The Atomic Energy Agency (IAEA) through its INPRO Project has developed a methodology to evaluate the innovative nuclear reactors. The main objectives of INPRO are to help to ensure that nuclear energy is available in the 21st century in a sustainable manner; and bring together both technology holders and technology users to achieve desired innovations in nuclear reactors and nuclear fuel cycles which are to be acceptable to the public because they are economic, safe, proliferation resistant, sustainable, and having reduced environmental impact.
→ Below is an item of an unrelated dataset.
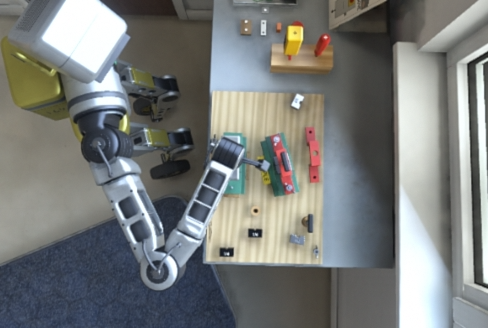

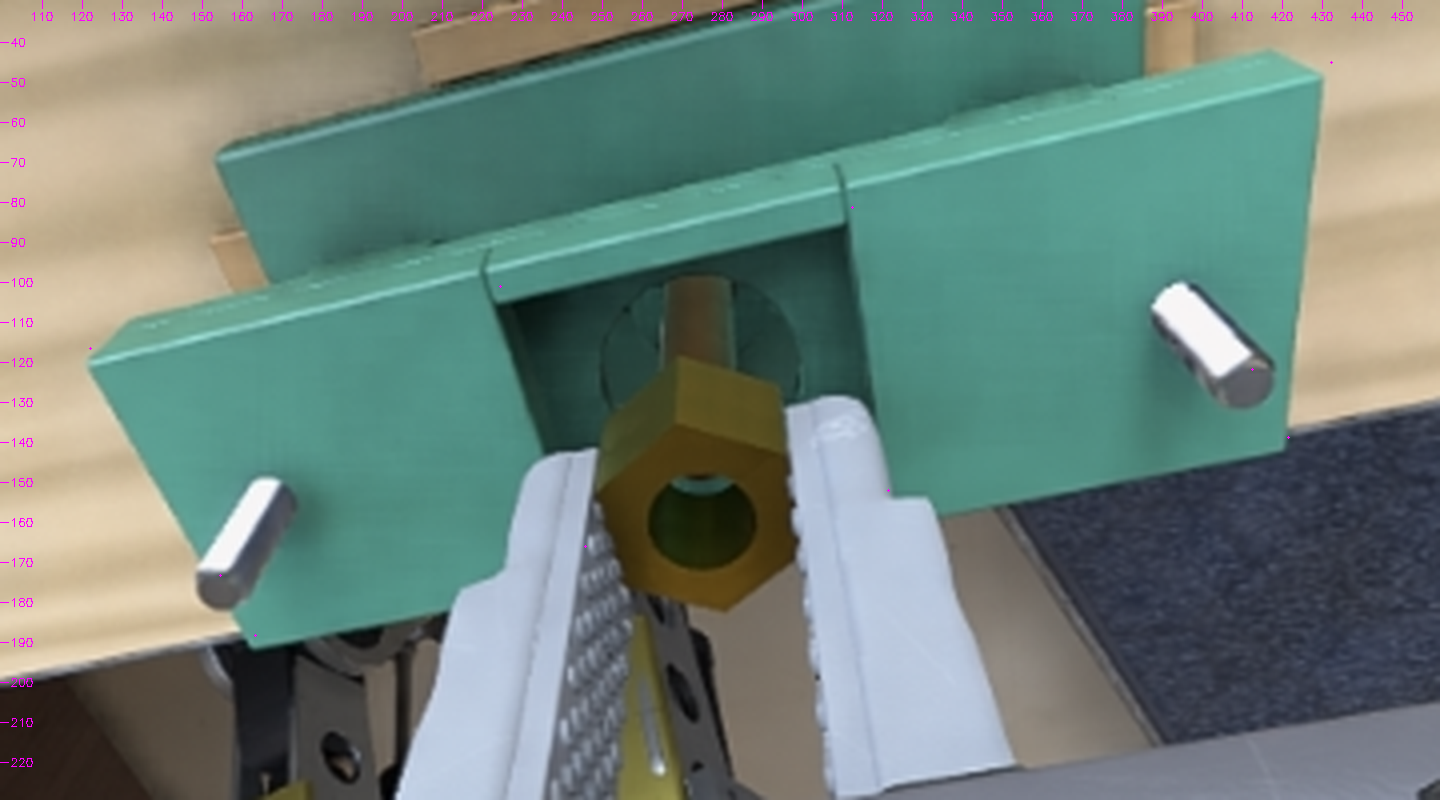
Here is a preliminary application of this methodology (IAEA-TECDOC-1362) to evaluate the Fixed Bed Nuclear Reactor Concept (FBNR). Some of the characteristics of the proposed reactor are: The FBNR is based on pressurized light water reactor technology. It is a small, modular, and integrated primary circuit reactor. The fuel elements of FBNR are 8 mm diameter spherical uranium dioxide pellets cladded by zircaloy or made of compacted TRISO type fuel particles. The reactor core is suspended by the flow of water coolant. The stop in flow causes the fuel elements leave the reactor core by the force of gravity and fall into a passively cooled fuel chamber or even leave the reactor completely and become deposited in the spent fuel pool. It is an inherently safe and passively cooled reactor concept. FBNR in its advanced versions can use supercritical steam or helium gas as coolant, and utilize MOX or thorium fuel.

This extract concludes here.